US president Barack Obama has issued a number of executive orders in his first week in office that distance him from his predecessor George Bush – on Guantanamo Bay, stem cell research, reproductive rights and climate change.
But in other respects – such as the war in Afghanistan – he has made clear that it is business as usual for US imperialism.
The biggest change was the announcement of plans to close the US’s prison camp in Guantanamo Bay, Cuba, where 245 “enemy combatants” are still being detained without trial.
Obama’s order goes on to announce the closure of CIA detention centres and an end to to the practice of “rendition”.
This went further than most observers were expecting on these issues and is a victory for human rights activists around the world who have been campaigning against Bush’s torture tactics since 2001.
But now Obama has to decide what to do with the remaining detainees. He would like US allies to take many of them, but other governments are not keen to get involved.
Alternatively they could be moved onto US soil. This would put them in the same position as Ali al-Marri. the sole “enemy combatant” already on US soil.
Al-Marri has been held without charge or trial at the Consolidated Naval Brig at Charleston, South Carolina, since 2003. His legal status is still being fought over in US courts.

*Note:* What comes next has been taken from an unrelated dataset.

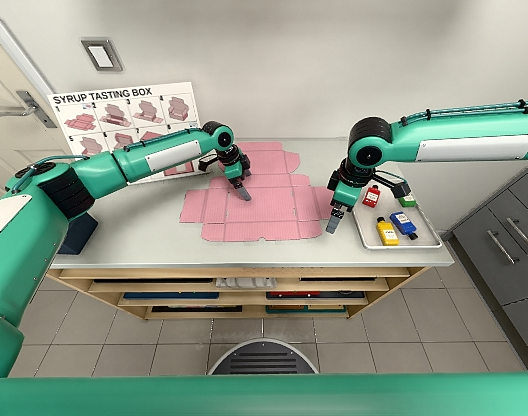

The US also detains people in other prisons around the world, such as the notorious Bagram airbase in Afghanistan that holds about 600 prisoners.
US officials say Bagram’s inmates are Taliban captured on the battlefield – but they are still being held there indefinitely.
Obama has continued the Bush regime’s policies in Afghanistan in other respects too. He plans to escalate military operations in the country.
During Obama’s first week in office he authorised two missile strikes on Pakistan. These killed 22 people, including women and children.
The wars in Iraq and Afghanistan were the biggest issue for Obama’s supporters during the early stages of his campaign. But now Americans say they the issue they are most worried by is the economy and the recession.
Obama’s inauguration speech referred to sacrifices that he says will have to be made.
He specifically referred to the “selflessness of workers who would rather cut their hours than see a friend lose their job”.
Now Obama is trying to pass a bill that will pump nearly £600 billion into the US economy to fight the growing recession. This is the biggest spending package since Franklin Roosevelt’s New Deal in the 1930s.
The bill aims to save or create between three and four million jobs through a series of infrastructure projects. These include new roads, bridges, electricity lines and sewage works.
Despite the size of the package, many economic commentators say it won’t be enough to solve the crisis.
The recession has destroyed the credibility of the neoliberal ideology that has dominated Western economic policy for the past 30 years.
But Obama has thus far shown no sign of making the radical break with establishment policies that is needed to help ordinary working people during this crisis.